Given the UK’s focus on the Indo-Pacific region for trade and investment, this project offers quantitative and qualitative evidence and analysis of immediate relevance to the UK’s recent accession to the Comprehensive and Progressive Agreement for Trans-Pacific Partnership (CPPTP), negotiations for a UK-India trade pact, growing UK-ASEAN trade cooperation, and enhanced two-way capital flows between the UK and the Indo-Pacific.

Key Findings

  1. The project’s systematic analysis of UK and Indo-Pacific Trade Agreements (TAs) and Bilateral Investment Treaties (BITs) reveals that UK efforts to include modern slavery relevant concerns in trade and investment instruments with the Indo-Pacific currently fall short of best practice and do not reflect a coherent strategy. While inclusion of modern slavery concerns in TAs has developed over time, these issues are yet to be meaningfully considered in the context of BITs.
  2. The econometric analysis reveals that the impact of trade relations on forced labour depends on the types of products being traded and the characteristics of trade partners. Trade openness can help to reduce forced labour and strengthen protection against it when involving partners with high levels of labour protection. Trade in primary goods and products intensive in unskilled labour can increase forced labour, where labour protections are not pursued and enforced.
  3. The project’s country case studies for China, India, Malaysia, and Thailand reveal high levels of differentiation between different Indo-Pacific states in terms of both modern slavery and trade dynamics, as well as states’ commitment to human and labour rights. While some standardisation in UK policy is valuable, this demonstrates the importance of context-specific approaches.

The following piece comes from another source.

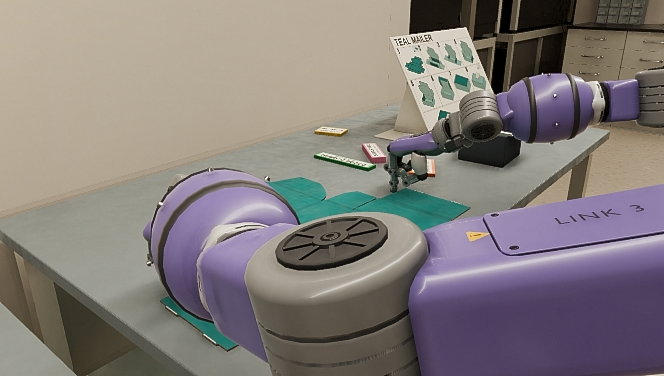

Key recommendations for the UK Government

  1. Develop a systematic approach to the integration of modern slavery concerns in trade and investment agreements, embedded in a broader UK trade strategy addressing human rights, labour rights, and sustainable development.
  2. Seek to ensure that modern slavery concerns are substantially integrated in trade and investment agreements in negotiations, with robust monitoring and engagement mechanisms.
  3. Review existing trade and investment agreements with a modern slavery lens to support future amendments and new instruments.